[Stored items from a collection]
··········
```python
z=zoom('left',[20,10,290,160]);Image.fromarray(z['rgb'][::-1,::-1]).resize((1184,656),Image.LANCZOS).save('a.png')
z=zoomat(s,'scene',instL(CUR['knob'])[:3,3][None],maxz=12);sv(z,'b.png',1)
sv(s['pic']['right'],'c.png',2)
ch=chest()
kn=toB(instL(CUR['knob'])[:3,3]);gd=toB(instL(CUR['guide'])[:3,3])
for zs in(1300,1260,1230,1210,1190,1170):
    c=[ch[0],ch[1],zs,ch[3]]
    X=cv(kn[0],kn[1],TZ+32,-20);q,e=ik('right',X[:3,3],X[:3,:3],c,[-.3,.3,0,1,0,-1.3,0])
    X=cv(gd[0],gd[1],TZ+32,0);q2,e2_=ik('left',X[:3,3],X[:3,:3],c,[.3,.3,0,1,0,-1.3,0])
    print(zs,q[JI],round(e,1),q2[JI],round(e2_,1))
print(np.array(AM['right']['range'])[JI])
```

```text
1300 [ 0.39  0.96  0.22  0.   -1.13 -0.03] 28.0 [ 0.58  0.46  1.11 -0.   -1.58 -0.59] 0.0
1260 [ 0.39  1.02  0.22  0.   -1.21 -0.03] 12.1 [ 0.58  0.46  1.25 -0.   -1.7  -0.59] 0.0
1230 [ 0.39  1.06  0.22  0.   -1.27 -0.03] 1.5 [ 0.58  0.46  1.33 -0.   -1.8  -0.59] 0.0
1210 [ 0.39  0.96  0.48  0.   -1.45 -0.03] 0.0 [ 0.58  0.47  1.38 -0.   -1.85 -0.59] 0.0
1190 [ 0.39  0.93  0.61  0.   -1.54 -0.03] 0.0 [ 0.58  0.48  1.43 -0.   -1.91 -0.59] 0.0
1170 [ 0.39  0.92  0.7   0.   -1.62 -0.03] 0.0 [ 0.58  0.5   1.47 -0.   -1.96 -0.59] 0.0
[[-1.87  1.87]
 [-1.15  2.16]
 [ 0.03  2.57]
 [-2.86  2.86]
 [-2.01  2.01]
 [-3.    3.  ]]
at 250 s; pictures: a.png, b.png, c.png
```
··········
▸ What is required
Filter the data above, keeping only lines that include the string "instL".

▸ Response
z=zoomat(s,'scene',instL(CUR['knob'])[:3,3][None],maxz=12);sv(z,'b.png',1)
kn=toB(instL(CUR['knob'])[:3,3]);gd=toB(instL(CUR['guide'])[:3,3])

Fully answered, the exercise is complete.